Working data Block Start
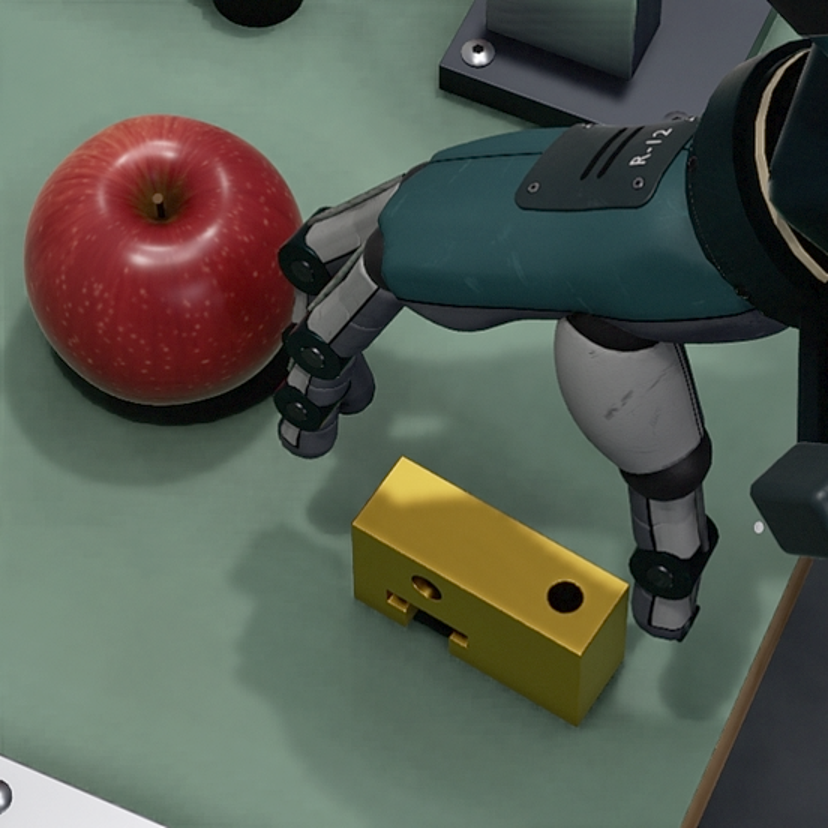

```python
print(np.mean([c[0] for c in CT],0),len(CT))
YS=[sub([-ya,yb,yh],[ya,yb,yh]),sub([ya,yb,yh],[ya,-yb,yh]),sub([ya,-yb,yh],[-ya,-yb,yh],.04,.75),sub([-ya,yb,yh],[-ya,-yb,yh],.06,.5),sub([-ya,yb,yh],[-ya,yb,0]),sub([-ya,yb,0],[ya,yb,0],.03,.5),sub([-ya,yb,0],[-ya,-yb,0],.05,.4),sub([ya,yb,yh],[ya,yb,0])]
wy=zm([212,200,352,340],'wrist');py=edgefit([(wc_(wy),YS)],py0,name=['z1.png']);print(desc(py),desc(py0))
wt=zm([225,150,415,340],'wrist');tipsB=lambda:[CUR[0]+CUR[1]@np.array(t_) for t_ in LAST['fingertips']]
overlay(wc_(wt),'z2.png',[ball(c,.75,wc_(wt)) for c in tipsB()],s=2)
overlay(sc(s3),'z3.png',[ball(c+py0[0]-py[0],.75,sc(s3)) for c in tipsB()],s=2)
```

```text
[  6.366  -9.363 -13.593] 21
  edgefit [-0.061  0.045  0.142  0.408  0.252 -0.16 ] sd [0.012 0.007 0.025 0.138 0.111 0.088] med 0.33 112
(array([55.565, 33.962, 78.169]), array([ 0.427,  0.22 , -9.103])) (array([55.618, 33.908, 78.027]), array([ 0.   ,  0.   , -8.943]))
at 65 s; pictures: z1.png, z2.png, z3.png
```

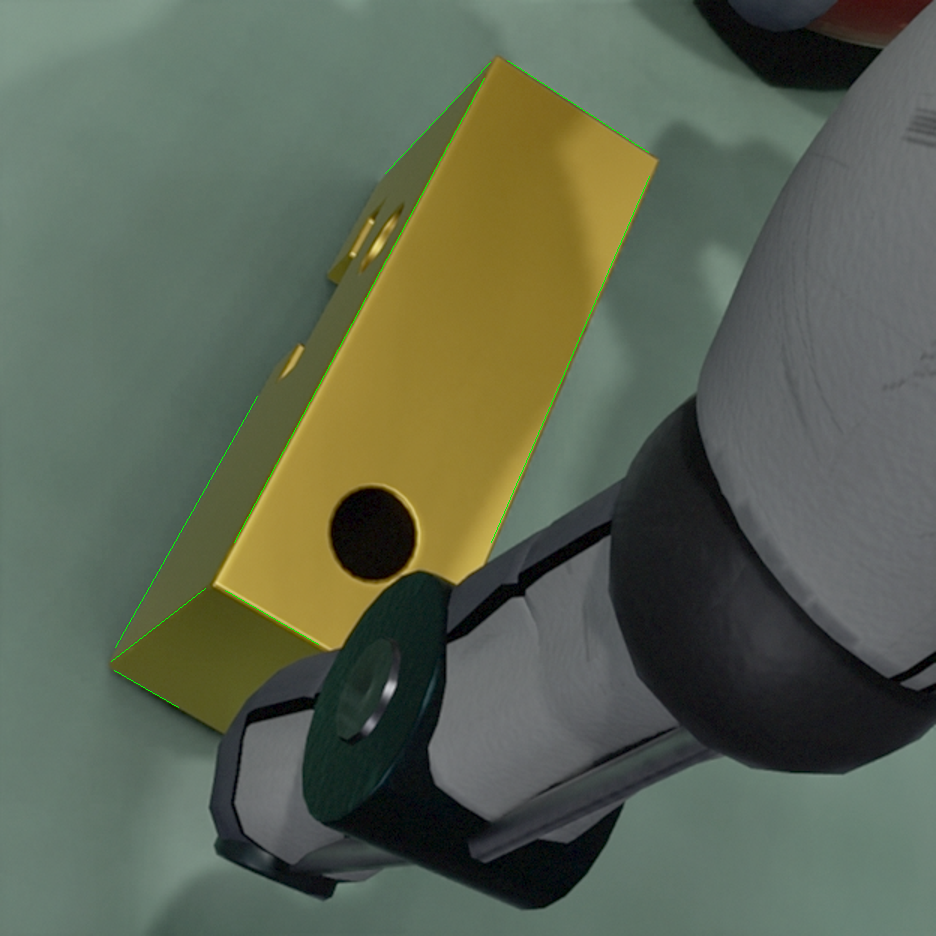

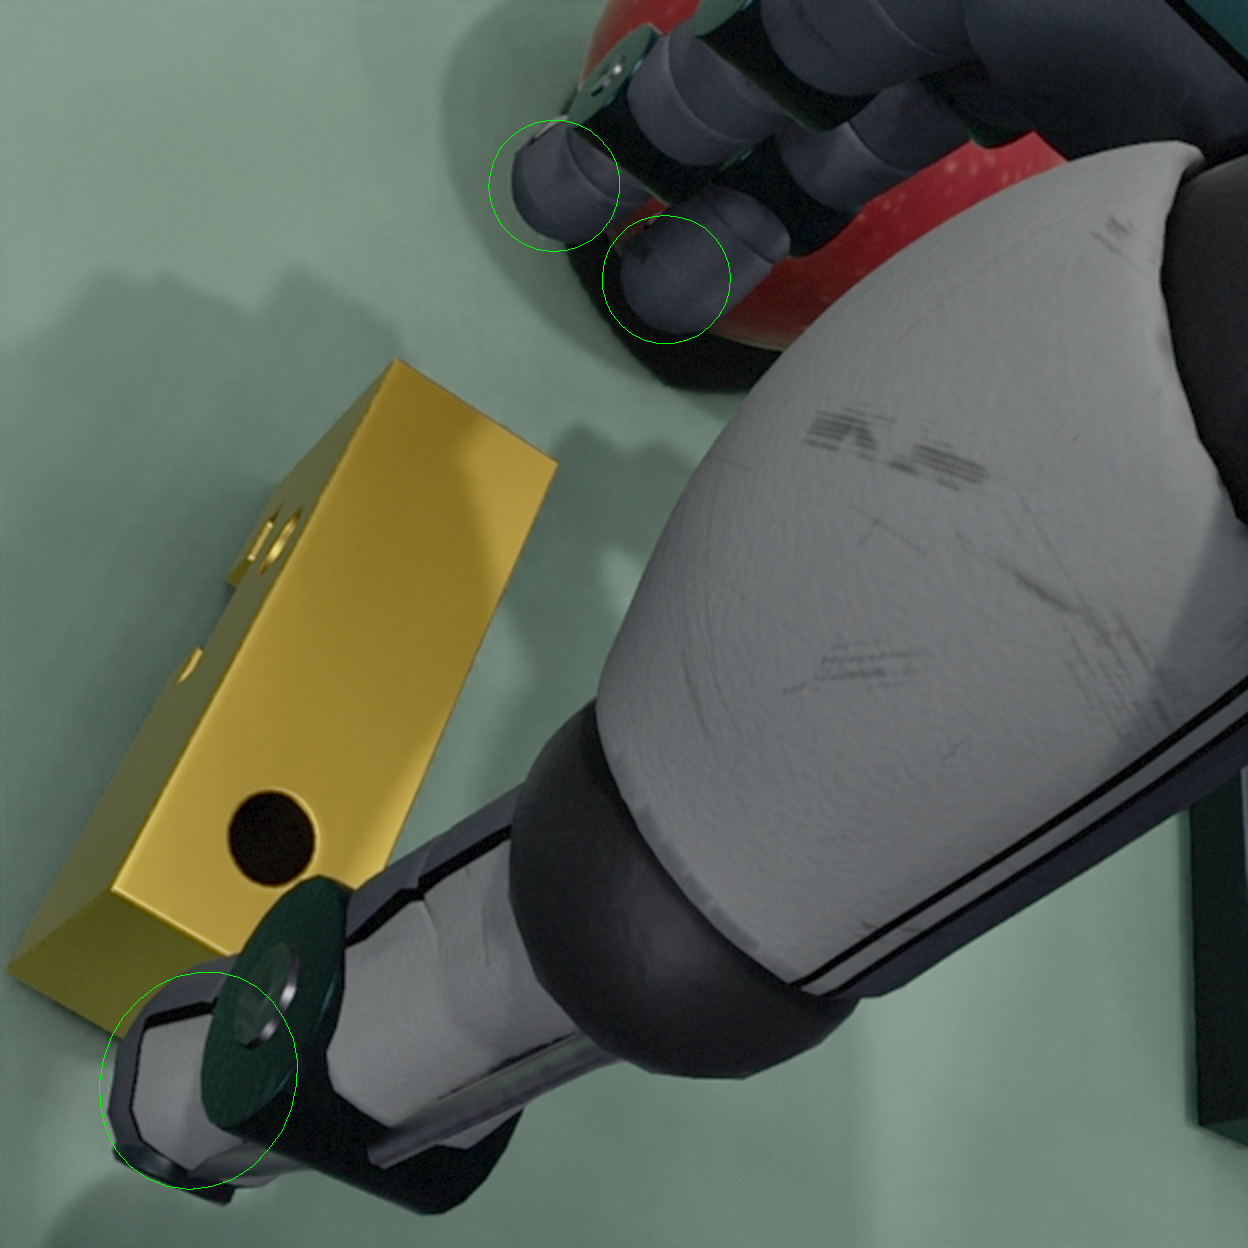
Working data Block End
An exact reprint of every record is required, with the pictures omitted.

```python
print(np.mean([c[0] for c in CT],0),len(CT))
YS=[sub([-ya,yb,yh],[ya,yb,yh]),sub([ya,yb,yh],[ya,-yb,yh]),sub([ya,-yb,yh],[-ya,-yb,yh],.04,.75),sub([-ya,yb,yh],[-ya,-yb,yh],.06,.5),sub([-ya,yb,yh],[-ya,yb,0]),sub([-ya,yb,0],[ya,yb,0],.03,.5),sub([-ya,yb,0],[-ya,-yb,0],.05,.4),sub([ya,yb,yh],[ya,yb,0])]
wy=zm([212,200,352,340],'wrist');py=edgefit([(wc_(wy),YS)],py0,name=['z1.png']);print(desc(py),desc(py0))
wt=zm([225,150,415,340],'wrist');tipsB=lambda:[CUR[0]+CUR[1]@np.array(t_) for t_ in LAST['fingertips']]
overlay(wc_(wt),'z2.png',[ball(c,.75,wc_(wt)) for c in tipsB()],s=2)
overlay(sc(s3),'z3.png',[ball(c+py0[0]-py[0],.75,sc(s3)) for c in tipsB()],s=2)
```

```text
[  6.366  -9.363 -13.593] 21
  edgefit [-0.061  0.045  0.142  0.408  0.252 -0.16 ] sd [0.012 0.007 0.025 0.138 0.111 0.088] med 0.33 112
(array([55.565, 33.962, 78.169]), array([ 0.427,  0.22 , -9.103])) (array([55.618, 33.908, 78.027]), array([ 0.   ,  0.   , -8.943]))
at 65 s; pictures: z1.png, z2.png, z3.png
```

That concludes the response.